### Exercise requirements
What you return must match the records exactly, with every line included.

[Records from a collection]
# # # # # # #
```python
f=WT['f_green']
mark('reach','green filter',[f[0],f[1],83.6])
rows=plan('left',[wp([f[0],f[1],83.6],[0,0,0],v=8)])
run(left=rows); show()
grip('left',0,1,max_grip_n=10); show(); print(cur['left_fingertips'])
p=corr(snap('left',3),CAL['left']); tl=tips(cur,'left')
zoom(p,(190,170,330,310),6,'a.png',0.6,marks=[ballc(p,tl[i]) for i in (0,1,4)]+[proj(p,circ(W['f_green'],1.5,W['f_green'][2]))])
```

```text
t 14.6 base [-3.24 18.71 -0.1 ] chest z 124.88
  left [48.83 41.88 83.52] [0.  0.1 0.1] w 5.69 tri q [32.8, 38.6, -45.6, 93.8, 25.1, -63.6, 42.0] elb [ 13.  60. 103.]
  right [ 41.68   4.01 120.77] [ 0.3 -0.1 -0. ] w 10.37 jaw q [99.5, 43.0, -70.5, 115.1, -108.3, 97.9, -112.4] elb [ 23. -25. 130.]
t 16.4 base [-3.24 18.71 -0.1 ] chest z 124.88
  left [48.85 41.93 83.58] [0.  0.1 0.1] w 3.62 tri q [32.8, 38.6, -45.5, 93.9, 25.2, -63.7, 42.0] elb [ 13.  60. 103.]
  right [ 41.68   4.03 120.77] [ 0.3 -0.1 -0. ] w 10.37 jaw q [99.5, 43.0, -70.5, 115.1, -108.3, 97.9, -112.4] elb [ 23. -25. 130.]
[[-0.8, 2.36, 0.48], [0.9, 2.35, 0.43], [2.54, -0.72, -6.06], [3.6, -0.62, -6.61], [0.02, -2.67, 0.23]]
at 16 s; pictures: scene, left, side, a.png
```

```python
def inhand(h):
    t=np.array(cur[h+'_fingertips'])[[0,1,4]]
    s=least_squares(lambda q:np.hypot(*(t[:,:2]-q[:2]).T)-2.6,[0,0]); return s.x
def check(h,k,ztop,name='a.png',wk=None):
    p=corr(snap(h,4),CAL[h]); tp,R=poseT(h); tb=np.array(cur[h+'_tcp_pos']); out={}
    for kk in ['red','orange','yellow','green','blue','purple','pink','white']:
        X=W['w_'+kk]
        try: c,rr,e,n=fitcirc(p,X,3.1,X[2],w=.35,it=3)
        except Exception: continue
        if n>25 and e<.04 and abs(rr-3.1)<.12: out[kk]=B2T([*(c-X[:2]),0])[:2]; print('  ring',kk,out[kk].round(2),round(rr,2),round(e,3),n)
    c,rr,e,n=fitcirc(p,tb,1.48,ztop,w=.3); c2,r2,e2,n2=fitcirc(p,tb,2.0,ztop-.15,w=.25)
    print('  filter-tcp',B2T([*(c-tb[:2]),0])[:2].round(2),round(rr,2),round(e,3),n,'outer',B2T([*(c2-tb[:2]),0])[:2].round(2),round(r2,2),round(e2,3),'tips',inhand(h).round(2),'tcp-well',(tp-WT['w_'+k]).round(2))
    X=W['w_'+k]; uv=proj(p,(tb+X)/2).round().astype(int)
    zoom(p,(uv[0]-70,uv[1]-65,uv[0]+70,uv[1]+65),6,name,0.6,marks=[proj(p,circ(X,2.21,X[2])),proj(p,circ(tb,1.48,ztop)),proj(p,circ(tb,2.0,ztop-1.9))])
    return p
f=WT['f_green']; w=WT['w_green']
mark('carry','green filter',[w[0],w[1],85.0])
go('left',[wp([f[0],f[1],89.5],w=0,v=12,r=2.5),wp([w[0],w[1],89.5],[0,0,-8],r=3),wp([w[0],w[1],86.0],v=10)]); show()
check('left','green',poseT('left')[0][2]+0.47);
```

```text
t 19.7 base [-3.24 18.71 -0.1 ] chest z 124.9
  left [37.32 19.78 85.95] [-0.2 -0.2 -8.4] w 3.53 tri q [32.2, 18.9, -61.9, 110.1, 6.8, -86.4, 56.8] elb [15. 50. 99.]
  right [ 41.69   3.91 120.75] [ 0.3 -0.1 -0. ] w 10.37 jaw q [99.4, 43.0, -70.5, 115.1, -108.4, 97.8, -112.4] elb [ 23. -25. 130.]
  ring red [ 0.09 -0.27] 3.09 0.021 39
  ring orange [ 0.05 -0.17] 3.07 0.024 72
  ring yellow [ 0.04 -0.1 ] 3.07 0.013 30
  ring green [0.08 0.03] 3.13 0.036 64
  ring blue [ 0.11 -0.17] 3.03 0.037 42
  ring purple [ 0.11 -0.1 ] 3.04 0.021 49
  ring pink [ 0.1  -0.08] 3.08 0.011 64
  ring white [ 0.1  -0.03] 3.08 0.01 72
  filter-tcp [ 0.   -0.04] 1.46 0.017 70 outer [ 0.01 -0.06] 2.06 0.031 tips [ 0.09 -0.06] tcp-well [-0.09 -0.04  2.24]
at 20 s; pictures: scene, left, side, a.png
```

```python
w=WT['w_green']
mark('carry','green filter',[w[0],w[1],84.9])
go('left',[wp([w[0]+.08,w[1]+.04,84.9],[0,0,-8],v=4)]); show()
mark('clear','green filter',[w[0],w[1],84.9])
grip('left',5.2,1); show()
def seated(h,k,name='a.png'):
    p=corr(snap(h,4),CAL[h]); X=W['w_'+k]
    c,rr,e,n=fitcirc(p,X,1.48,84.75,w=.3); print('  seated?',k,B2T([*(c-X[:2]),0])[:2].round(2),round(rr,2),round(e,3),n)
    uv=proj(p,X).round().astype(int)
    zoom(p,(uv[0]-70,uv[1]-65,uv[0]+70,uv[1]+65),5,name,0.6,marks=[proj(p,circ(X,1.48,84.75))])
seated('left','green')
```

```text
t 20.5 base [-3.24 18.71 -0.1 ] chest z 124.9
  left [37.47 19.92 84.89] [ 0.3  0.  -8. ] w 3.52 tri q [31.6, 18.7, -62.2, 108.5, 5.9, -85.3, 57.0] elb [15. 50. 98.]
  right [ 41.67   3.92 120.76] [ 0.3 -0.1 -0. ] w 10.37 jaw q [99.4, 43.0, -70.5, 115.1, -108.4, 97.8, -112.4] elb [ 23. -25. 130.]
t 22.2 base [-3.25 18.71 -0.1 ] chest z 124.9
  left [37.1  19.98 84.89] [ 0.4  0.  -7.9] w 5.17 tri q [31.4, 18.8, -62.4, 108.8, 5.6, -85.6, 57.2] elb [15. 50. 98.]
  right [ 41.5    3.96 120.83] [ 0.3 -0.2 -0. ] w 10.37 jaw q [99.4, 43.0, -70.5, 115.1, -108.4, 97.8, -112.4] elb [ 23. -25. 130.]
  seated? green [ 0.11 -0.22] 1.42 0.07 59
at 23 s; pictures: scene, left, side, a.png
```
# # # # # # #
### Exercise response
```python
f=WT['f_green']
mark('reach','green filter',[f[0],f[1],83.6])
rows=plan('left',[wp([f[0],f[1],83.6],[0,0,0],v=8)])
run(left=rows); show()
grip('left',0,1,max_grip_n=10); show(); print(cur['left_fingertips'])
p=corr(snap('left',3),CAL['left']); tl=tips(cur,'left')
zoom(p,(190,170,330,310),6,'a.png',0.6,marks=[ballc(p,tl[i]) for i in (0,1,4)]+[proj(p,circ(W['f_green'],1.5,W['f_green'][2]))])
```

```text
t 14.6 base [-3.24 18.71 -0.1 ] chest z 124.88
  left [48.83 41.88 83.52] [0.  0.1 0.1] w 5.69 tri q [32.8, 38.6, -45.6, 93.8, 25.1, -63.6, 42.0] elb [ 13.  60. 103.]
  right [ 41.68   4.01 120.77] [ 0.3 -0.1 -0. ] w 10.37 jaw q [99.5, 43.0, -70.5, 115.1, -108.3, 97.9, -112.4] elb [ 23. -25. 130.]
t 16.4 base [-3.24 18.71 -0.1 ] chest z 124.88
  left [48.85 41.93 83.58] [0.  0.1 0.1] w 3.62 tri q [32.8, 38.6, -45.5, 93.9, 25.2, -63.7, 42.0] elb [ 13.  60. 103.]
  right [ 41.68   4.03 120.77] [ 0.3 -0.1 -0. ] w 10.37 jaw q [99.5, 43.0, -70.5, 115.1, -108.3, 97.9, -112.4] elb [ 23. -25. 130.]
[[-0.8, 2.36, 0.48], [0.9, 2.35, 0.43], [2.54, -0.72, -6.06], [3.6, -0.62, -6.61], [0.02, -2.67, 0.23]]
at 16 s; pictures: scene, left, side, a.png
```

```python
def inhand(h):
    t=np.array(cur[h+'_fingertips'])[[0,1,4]]
    s=least_squares(lambda q:np.hypot(*(t[:,:2]-q[:2]).T)-2.6,[0,0]); return s.x
def check(h,k,ztop,name='a.png',wk=None):
    p=corr(snap(h,4),CAL[h]); tp,R=poseT(h); tb=np.array(cur[h+'_tcp_pos']); out={}
    for kk in ['red','orange','yellow','green','blue','purple','pink','white']:
        X=W['w_'+kk]
        try: c,rr,e,n=fitcirc(p,X,3.1,X[2],w=.35,it=3)
        except Exception: continue
        if n>25 and e<.04 and abs(rr-3.1)<.12: out[kk]=B2T([*(c-X[:2]),0])[:2]; print('  ring',kk,out[kk].round(2),round(rr,2),round(e,3),n)
    c,rr,e,n=fitcirc(p,tb,1.48,ztop,w=.3); c2,r2,e2,n2=fitcirc(p,tb,2.0,ztop-.15,w=.25)
    print('  filter-tcp',B2T([*(c-tb[:2]),0])[:2].round(2),round(rr,2),round(e,3),n,'outer',B2T([*(c2-tb[:2]),0])[:2].round(2),round(r2,2),round(e2,3),'tips',inhand(h).round(2),'tcp-well',(tp-WT['w_'+k]).round(2))
    X=W['w_'+k]; uv=proj(p,(tb+X)/2).round().astype(int)
    zoom(p,(uv[0]-70,uv[1]-65,uv[0]+70,uv[1]+65),6,name,0.6,marks=[proj(p,circ(X,2.21,X[2])),proj(p,circ(tb,1.48,ztop)),proj(p,circ(tb,2.0,ztop-1.9))])
    return p
f=WT['f_green']; w=WT['w_green']
mark('carry','green filter',[w[0],w[1],85.0])
go('left',[wp([f[0],f[1],89.5],w=0,v=12,r=2.5),wp([w[0],w[1],89.5],[0,0,-8],r=3),wp([w[0],w[1],86.0],v=10)]); show()
check('left','green',poseT('left')[0][2]+0.47);
```

```text
t 19.7 base [-3.24 18.71 -0.1 ] chest z 124.9
  left [37.32 19.78 85.95] [-0.2 -0.2 -8.4] w 3.53 tri q [32.2, 18.9, -61.9, 110.1, 6.8, -86.4, 56.8] elb [15. 50. 99.]
  right [ 41.69   3.91 120.75] [ 0.3 -0.1 -0. ] w 10.37 jaw q [99.4, 43.0, -70.5, 115.1, -108.4, 97.8, -112.4] elb [ 23. -25. 130.]
  ring red [ 0.09 -0.27] 3.09 0.021 39
  ring orange [ 0.05 -0.17] 3.07 0.024 72
  ring yellow [ 0.04 -0.1 ] 3.07 0.013 30
  ring green [0.08 0.03] 3.13 0.036 64
  ring blue [ 0.11 -0.17] 3.03 0.037 42
  ring purple [ 0.11 -0.1 ] 3.04 0.021 49
  ring pink [ 0.1  -0.08] 3.08 0.011 64
  ring white [ 0.1  -0.03] 3.08 0.01 72
  filter-tcp [ 0.   -0.04] 1.46 0.017 70 outer [ 0.01 -0.06] 2.06 0.031 tips [ 0.09 -0.06] tcp-well [-0.09 -0.04  2.24]
at 20 s; pictures: scene, left, side, a.png
```

```python
w=WT['w_green']
mark('carry','green filter',[w[0],w[1],84.9])
go('left',[wp([w[0]+.08,w[1]+.04,84.9],[0,0,-8],v=4)]); show()
mark('clear','green filter',[w[0],w[1],84.9])
grip('left',5.2,1); show()
def seated(h,k,name='a.png'):
    p=corr(snap(h,4),CAL[h]); X=W['w_'+k]
    c,rr,e,n=fitcirc(p,X,1.48,84.75,w=.3); print('  seated?',k,B2T([*(c-X[:2]),0])[:2].round(2),round(rr,2),round(e,3),n)
    uv=proj(p,X).round().astype(int)
    zoom(p,(uv[0]-70,uv[1]-65,uv[0]+70,uv[1]+65),5,name,0.6,marks=[proj(p,circ(X,1.48,84.75))])
seated('left','green')
```

```text
t 20.5 base [-3.24 18.71 -0.1 ] chest z 124.9
  left [37.47 19.92 84.89] [ 0.3  0.  -8. ] w 3.52 tri q [31.6, 18.7, -62.2, 108.5, 5.9, -85.3, 57.0] elb [15. 50. 98.]
  right [ 41.67   3.92 120.76] [ 0.3 -0.1 -0. ] w 10.37 jaw q [99.4, 43.0, -70.5, 115.1, -108.4, 97.8, -112.4] elb [ 23. -25. 130.]
t 22.2 base [-3.25 18.71 -0.1 ] chest z 124.9
  left [37.1  19.98 84.89] [ 0.4  0.  -7.9] w 5.17 tri q [31.4, 18.8, -62.4, 108.8, 5.6, -85.6, 57.2] elb [15. 50. 98.]
  right [ 41.5    3.96 120.83] [ 0.3 -0.2 -0. ] w 10.37 jaw q [99.4, 43.0, -70.5, 115.1, -108.4, 97.8, -112.4] elb [ 23. -25. 130.]
  seated? green [ 0.11 -0.22] 1.42 0.07 59
at 23 s; pictures: scene, left, side, a.png
```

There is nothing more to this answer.